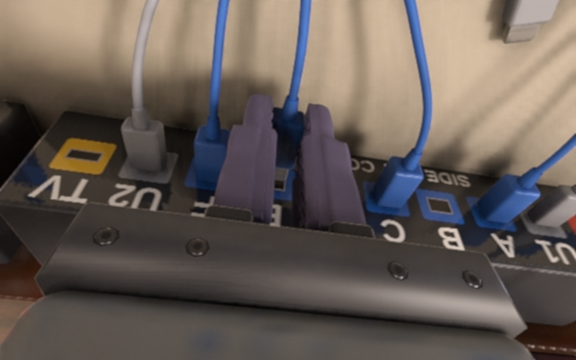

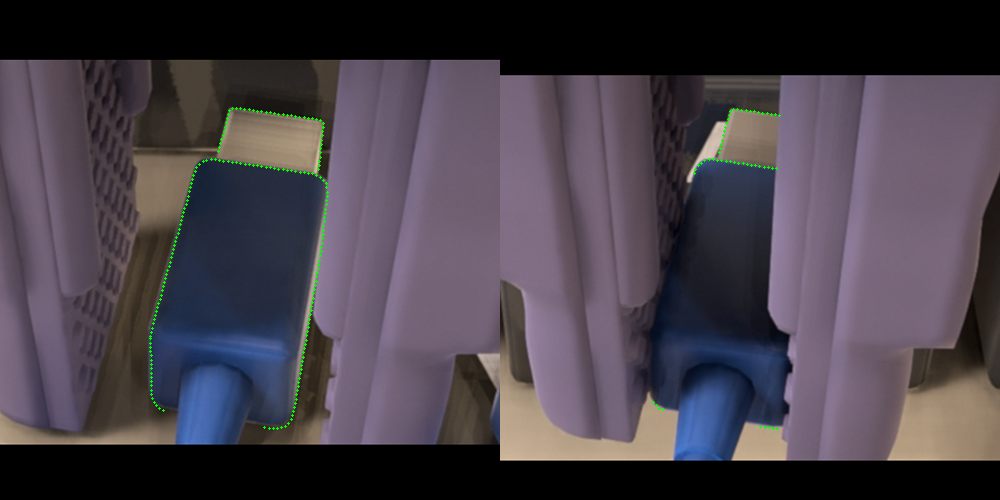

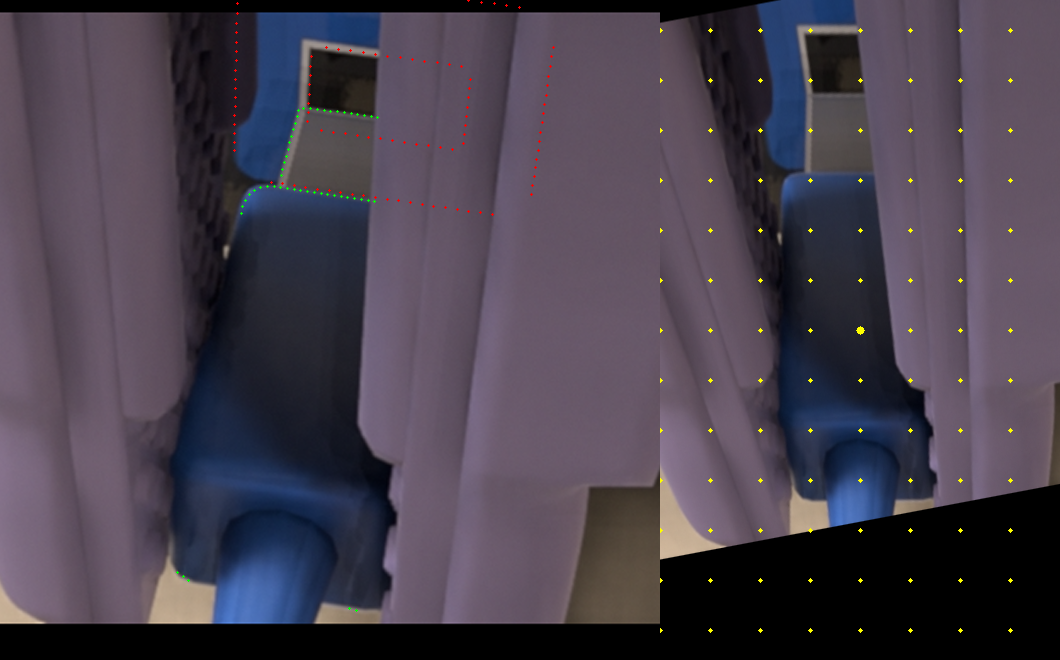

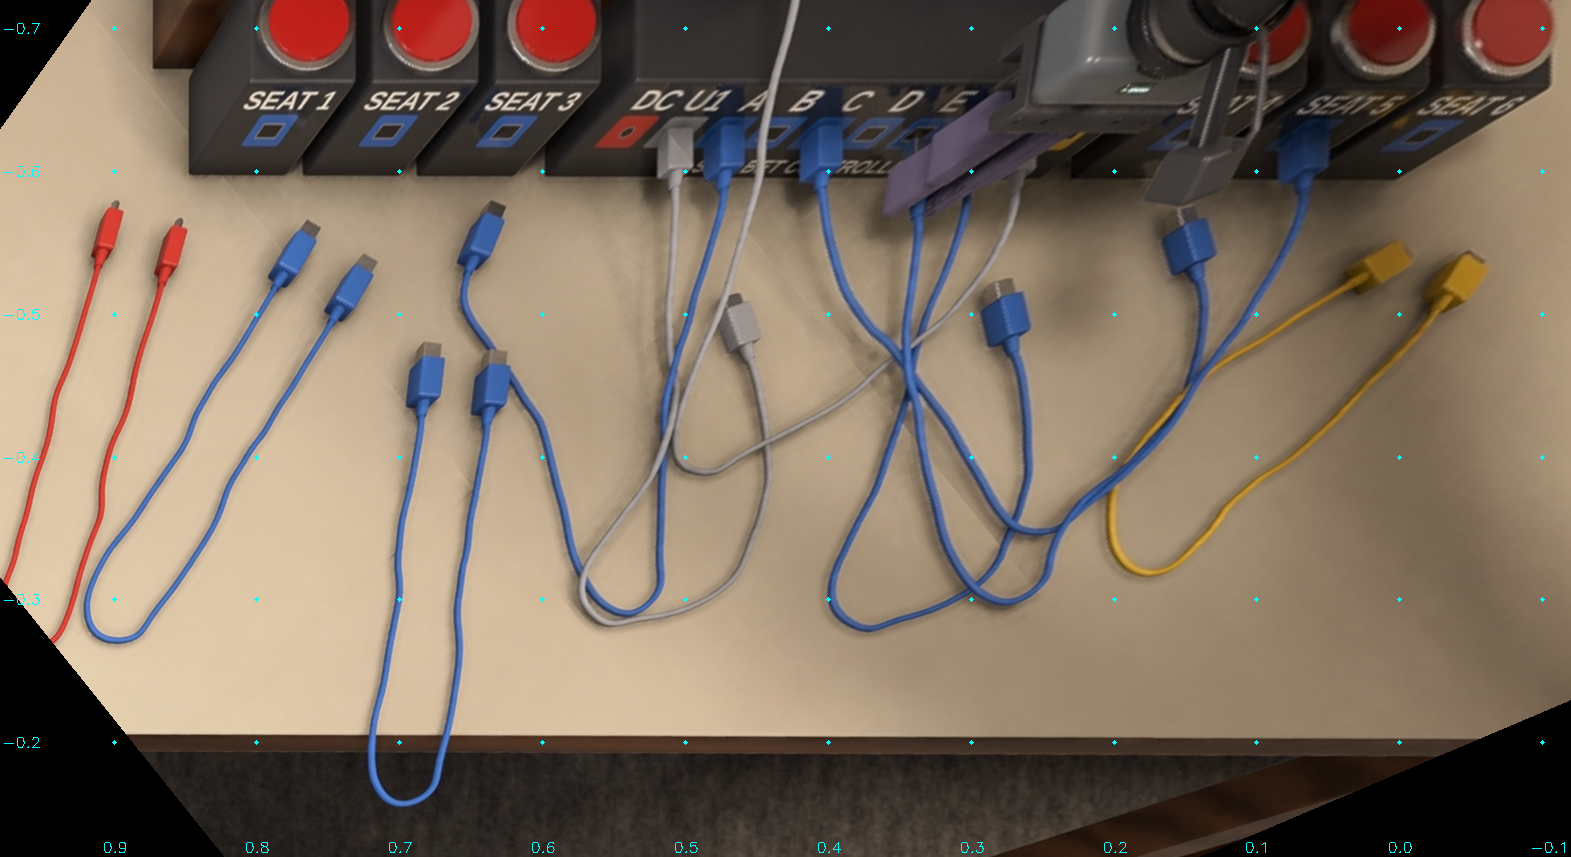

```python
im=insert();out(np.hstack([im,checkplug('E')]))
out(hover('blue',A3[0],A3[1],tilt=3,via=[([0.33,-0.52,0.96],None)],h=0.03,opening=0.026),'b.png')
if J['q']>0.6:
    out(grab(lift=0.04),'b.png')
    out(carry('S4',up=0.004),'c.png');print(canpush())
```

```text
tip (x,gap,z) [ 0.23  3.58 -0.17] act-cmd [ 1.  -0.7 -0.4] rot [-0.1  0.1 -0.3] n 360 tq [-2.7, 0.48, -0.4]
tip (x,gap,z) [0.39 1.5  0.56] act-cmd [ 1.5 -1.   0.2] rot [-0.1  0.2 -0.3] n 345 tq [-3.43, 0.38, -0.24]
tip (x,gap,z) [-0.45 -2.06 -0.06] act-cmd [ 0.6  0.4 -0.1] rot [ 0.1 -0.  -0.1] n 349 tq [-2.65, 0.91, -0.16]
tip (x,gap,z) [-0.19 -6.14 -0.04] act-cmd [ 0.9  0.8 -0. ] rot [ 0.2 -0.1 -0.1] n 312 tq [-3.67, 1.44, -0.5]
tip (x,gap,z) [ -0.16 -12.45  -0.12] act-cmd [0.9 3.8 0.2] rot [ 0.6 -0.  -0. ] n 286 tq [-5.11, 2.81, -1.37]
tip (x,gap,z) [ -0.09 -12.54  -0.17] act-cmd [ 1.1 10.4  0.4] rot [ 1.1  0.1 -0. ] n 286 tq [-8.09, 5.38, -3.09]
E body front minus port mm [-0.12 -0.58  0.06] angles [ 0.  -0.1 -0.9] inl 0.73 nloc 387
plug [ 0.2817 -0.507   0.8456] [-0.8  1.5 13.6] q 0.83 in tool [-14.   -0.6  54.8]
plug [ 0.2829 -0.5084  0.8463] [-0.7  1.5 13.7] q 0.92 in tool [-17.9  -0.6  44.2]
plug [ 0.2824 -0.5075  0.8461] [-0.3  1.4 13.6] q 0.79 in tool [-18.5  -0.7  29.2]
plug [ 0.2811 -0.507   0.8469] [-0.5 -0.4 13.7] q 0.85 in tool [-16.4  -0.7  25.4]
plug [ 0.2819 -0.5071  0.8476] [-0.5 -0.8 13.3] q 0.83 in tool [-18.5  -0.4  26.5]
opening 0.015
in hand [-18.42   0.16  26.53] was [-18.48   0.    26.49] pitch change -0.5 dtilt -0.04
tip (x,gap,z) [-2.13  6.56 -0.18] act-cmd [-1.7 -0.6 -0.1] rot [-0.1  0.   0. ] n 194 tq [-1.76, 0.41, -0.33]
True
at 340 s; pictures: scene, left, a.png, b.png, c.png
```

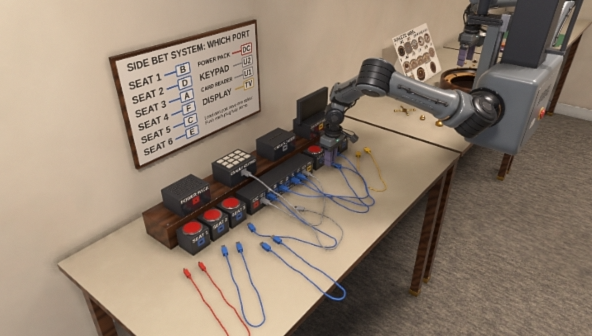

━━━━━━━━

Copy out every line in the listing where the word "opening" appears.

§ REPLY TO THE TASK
out(hover('blue',A3[0],A3[1],tilt=3,via=[([0.33,-0.52,0.96],None)],h=0.03,opening=0.026),'b.png')
opening 0.015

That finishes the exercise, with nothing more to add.